P6983 [NEERC 2015] King’s Inspection

King Karl is a responsible and diligent ruler. Each year he travels across his country to make certain that all cities are doing well. There are $n$ cities in his country and $m$ roads. In order to control the travelers, each road is unidirectional, that is a road from city a to city $b$ can not be passed from $b$ to a .  Karl wants to travel along the roads in such a way that he starts in the capital, visits every non-capital city exactly once, and finishes in the capital again. As a transport minister, you are obliged to find such a route, or to determine that such a route doesn't exist.

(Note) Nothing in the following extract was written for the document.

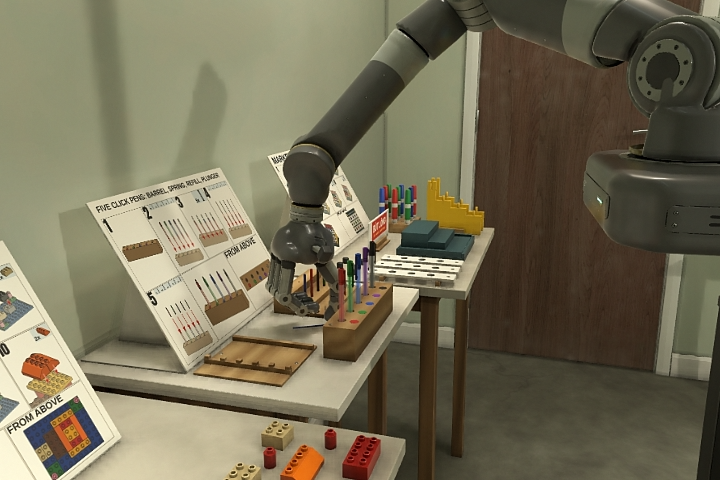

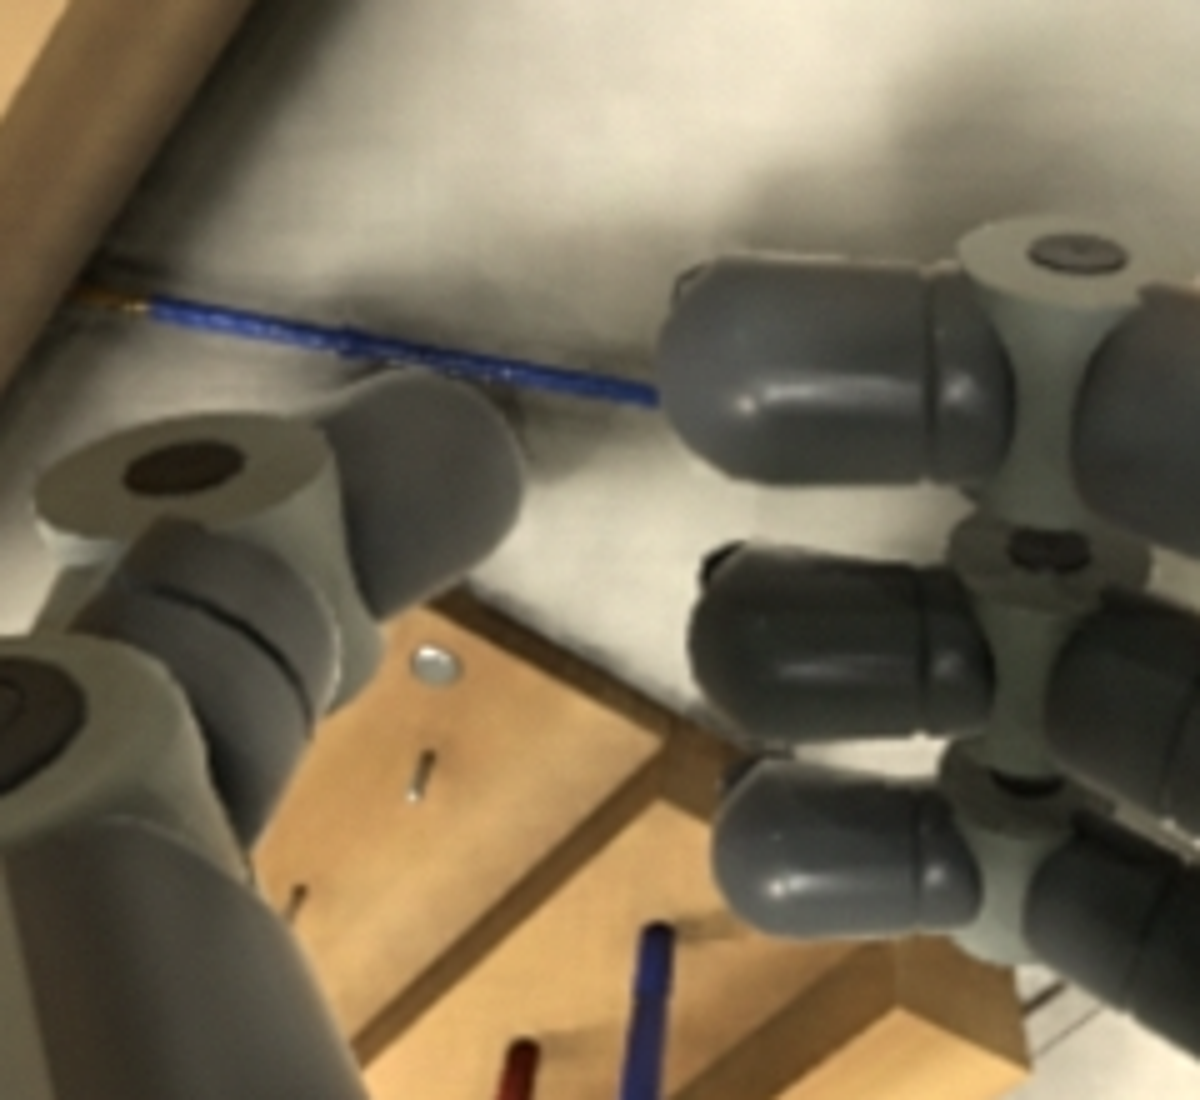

The first line contains two integers $n$ and $m (2 \le n \le 100 000 , 0 \le m \le n + 20)$ -- the number of cities and the number of roads in the country. Each of the next $m$ lines contains two integers $a_{i}$ and $b_{i} (1 \le a_{i}, b_{i} \le n)$ , meaning that there is a one-way road from city $a_{i}$ to city $b_{i}.$ Cities are numbered from $1$ to $n$ . The capital is numbered as $1$ .

If there is a route that passes through each non-capital city exactly once, starting and finishing in the capital, then output $n + 1$ space-separated integers -- a list of cities along the route. Do output the capital city both in the beginning and in the end of the route. If there is no desired route, output `There is no route, Karl!` (without quotation marks).

Time limit: 10 s, Memory limit: 512 MB.